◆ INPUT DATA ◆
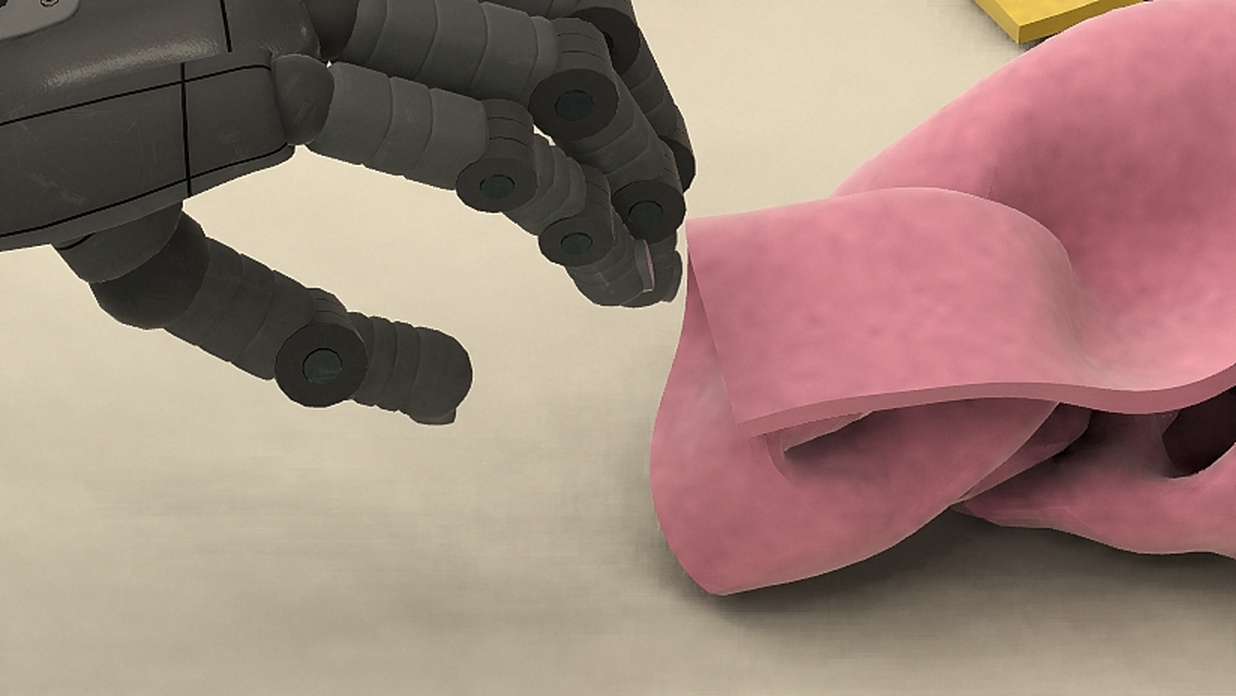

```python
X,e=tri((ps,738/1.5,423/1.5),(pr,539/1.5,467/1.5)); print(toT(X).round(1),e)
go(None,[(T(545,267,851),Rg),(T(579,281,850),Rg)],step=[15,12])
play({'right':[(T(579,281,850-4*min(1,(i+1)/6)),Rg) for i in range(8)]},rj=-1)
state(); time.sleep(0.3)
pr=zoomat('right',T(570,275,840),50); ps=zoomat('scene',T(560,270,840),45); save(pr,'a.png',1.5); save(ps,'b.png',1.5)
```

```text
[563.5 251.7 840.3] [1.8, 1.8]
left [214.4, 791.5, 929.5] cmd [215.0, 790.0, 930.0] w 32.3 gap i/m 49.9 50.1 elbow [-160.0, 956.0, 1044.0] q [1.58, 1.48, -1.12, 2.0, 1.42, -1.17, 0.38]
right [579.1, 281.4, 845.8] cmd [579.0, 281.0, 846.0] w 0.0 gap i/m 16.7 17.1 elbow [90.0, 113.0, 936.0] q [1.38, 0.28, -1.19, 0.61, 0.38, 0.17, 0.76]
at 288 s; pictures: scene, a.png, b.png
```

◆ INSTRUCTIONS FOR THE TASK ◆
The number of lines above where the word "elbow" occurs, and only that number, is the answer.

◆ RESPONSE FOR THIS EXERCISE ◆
2